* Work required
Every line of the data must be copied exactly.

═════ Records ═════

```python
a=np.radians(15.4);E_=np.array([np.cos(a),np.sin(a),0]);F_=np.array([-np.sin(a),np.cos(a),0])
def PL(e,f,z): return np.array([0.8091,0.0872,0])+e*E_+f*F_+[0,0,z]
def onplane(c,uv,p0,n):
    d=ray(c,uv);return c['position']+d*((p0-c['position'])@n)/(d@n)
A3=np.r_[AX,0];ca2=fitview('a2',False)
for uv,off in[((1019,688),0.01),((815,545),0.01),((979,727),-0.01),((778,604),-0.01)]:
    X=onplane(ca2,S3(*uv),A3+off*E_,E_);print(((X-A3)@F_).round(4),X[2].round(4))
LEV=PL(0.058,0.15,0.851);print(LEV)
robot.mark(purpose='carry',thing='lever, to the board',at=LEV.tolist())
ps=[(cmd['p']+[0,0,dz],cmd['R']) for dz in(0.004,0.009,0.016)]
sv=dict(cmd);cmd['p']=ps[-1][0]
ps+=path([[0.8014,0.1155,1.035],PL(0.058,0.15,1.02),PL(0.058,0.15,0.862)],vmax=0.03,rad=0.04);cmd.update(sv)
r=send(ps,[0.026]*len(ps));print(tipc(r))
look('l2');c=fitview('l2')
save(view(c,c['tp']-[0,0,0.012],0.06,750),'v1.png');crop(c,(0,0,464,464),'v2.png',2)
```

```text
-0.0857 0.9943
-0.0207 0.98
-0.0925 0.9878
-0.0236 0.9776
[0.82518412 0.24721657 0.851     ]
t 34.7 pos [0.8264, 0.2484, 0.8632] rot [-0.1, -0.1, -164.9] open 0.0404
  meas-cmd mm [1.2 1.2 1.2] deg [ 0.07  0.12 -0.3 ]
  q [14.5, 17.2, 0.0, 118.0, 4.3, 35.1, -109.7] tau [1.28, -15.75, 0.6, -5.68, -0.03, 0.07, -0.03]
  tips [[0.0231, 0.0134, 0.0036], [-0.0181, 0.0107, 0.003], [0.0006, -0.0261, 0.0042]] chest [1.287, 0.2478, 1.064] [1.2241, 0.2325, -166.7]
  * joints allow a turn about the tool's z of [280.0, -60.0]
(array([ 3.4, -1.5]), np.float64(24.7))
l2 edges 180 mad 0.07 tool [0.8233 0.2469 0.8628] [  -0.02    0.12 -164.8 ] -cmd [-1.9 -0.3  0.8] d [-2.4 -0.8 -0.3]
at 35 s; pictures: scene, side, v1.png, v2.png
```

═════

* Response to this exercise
```python
a=np.radians(15.4);E_=np.array([np.cos(a),np.sin(a),0]);F_=np.array([-np.sin(a),np.cos(a),0])
def PL(e,f,z): return np.array([0.8091,0.0872,0])+e*E_+f*F_+[0,0,z]
def onplane(c,uv,p0,n):
    d=ray(c,uv);return c['position']+d*((p0-c['position'])@n)/(d@n)
A3=np.r_[AX,0];ca2=fitview('a2',False)
for uv,off in[((1019,688),0.01),((815,545),0.01),((979,727),-0.01),((778,604),-0.01)]:
    X=onplane(ca2,S3(*uv),A3+off*E_,E_);print(((X-A3)@F_).round(4),X[2].round(4))
LEV=PL(0.058,0.15,0.851);print(LEV)
robot.mark(purpose='carry',thing='lever, to the board',at=LEV.tolist())
ps=[(cmd['p']+[0,0,dz],cmd['R']) for dz in(0.004,0.009,0.016)]
sv=dict(cmd);cmd['p']=ps[-1][0]
ps+=path([[0.8014,0.1155,1.035],PL(0.058,0.15,1.02),PL(0.058,0.15,0.862)],vmax=0.03,rad=0.04);cmd.update(sv)
r=send(ps,[0.026]*len(ps));print(tipc(r))
look('l2');c=fitview('l2')
save(view(c,c['tp']-[0,0,0.012],0.06,750),'v1.png');crop(c,(0,0,464,464),'v2.png',2)
```

```text
-0.0857 0.9943
-0.0207 0.98
-0.0925 0.9878
-0.0236 0.9776
[0.82518412 0.24721657 0.851     ]
t 34.7 pos [0.8264, 0.2484, 0.8632] rot [-0.1, -0.1, -164.9] open 0.0404
  meas-cmd mm [1.2 1.2 1.2] deg [ 0.07  0.12 -0.3 ]
  q [14.5, 17.2, 0.0, 118.0, 4.3, 35.1, -109.7] tau [1.28, -15.75, 0.6, -5.68, -0.03, 0.07, -0.03]
  tips [[0.0231, 0.0134, 0.0036], [-0.0181, 0.0107, 0.003], [0.0006, -0.0261, 0.0042]] chest [1.287, 0.2478, 1.064] [1.2241, 0.2325, -166.7]
  * joints allow a turn about the tool's z of [280.0, -60.0]
(array([ 3.4, -1.5]), np.float64(24.7))
l2 edges 180 mad 0.07 tool [0.8233 0.2469 0.8628] [  -0.02    0.12 -164.8 ] -cmd [-1.9 -0.3  0.8] d [-2.4 -0.8 -0.3]
at 35 s; pictures: scene, side, v1.png, v2.png
```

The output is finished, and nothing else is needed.